You’re so supportive of her? You will refrain from judging her choice of boyfriends? You won’t talk about them behind their backs with your other friends?

The OP needs to grow up in a big way and as soon as possible.

Newsflash! This just in!

Her relationship is none of your damned business! MYOB, woman. I hope to God you’re still a teenager, because you are extremely immature. Learn to tend to your own affairs and let her tend to hers. If she’s lying when you ask her outright, stop asking. She obviously feels her relationships are HER business, not yours. You snooping in her flower cards and such just shows that she cannot trust you.

Zette

“MYOB?”

Mind you own business.

Not you, Czech, the OP :slight_smile:

It sounds like there are a few issues between you and your friend.
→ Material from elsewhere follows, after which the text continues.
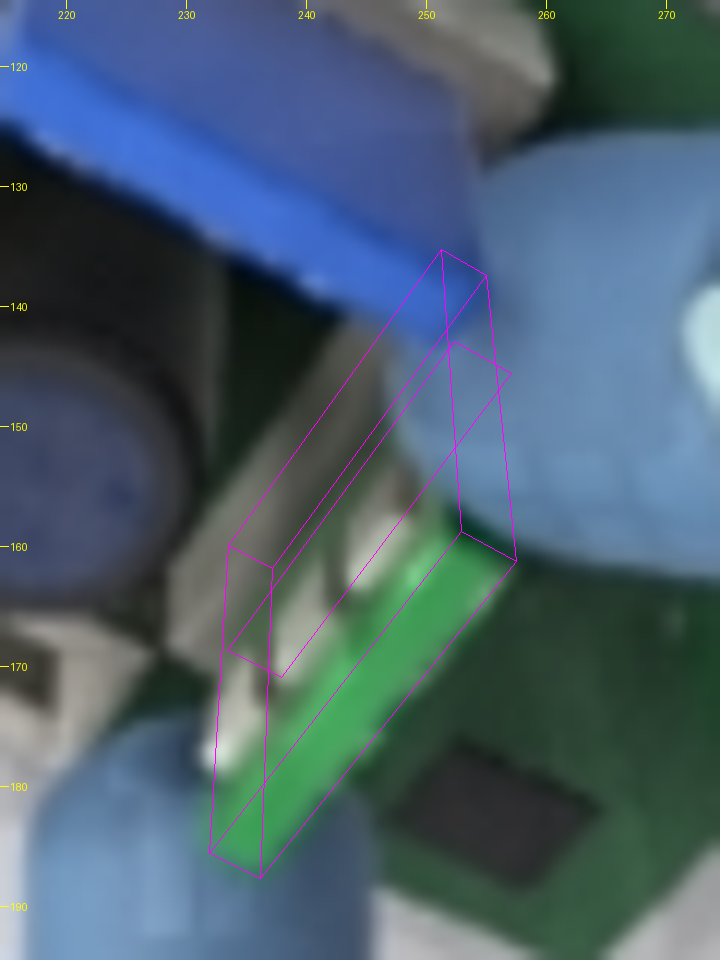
Maybe you’re not prepared to share her during “your time” or maybe she just has lousy taste in men. Either way, until you figure out how to deal with her and her choices and suck it up, you may want to give her a little space and let her work it out on her own. Otherwise, you may end up losing your friend. Just MHO.

You know…no one’s ever gonna be good enough for your best friend. Ever. It’s just one of those things. However, as far as the supposed “relationship” goes, I think it’s best that you take her word for it. I mean, you can’t really determine what emotional ties or whatever are present; that’s up to her and the guy.

Now, no offense, but you sounded as though you were a bit catty towards your friend and her boyfriend. Not a lot, and I can see where there was some justification for what you said. Still, it exists.

Word of the wise (okay, word of the 19 year-old who isn’t necessarily the best at interpersonal relations but has found this word works well): treat your friends’ friends with a certain amount of respect. It solves a lot of problems down the road. Besides, after they break up (assuming they do…whatever; if he really is a “wanker” they probably will eventually), you get to bitch about him all you want. You can even pull a knife on him…well, okay, no you can’t. I did, but I was psychotic. Whatever. Just be civil to him. Life’ll be a fuck of a lot easier.

And get used to sharing your best friend. She doesn’t have your leash around her neck :).

Why would you open a personal note that wasn’t meant for you anyway? I think that is more fucked up than the whole OP.

I have zero respect for people who feel they must invade the privacy of another, especially for trivial crap.

Note: I can understand the rare occasion where opening someones mail, etc might mitigate a life or death situation.

The OP certainly doesn’t sound like that.

Yeah, MY new girlfriend’s friends all hate me and for no conceivable reason either.:frowning:

I think the OP really needs to back off.

too long, didn’t read, nothing to add but “Hi Everybody!”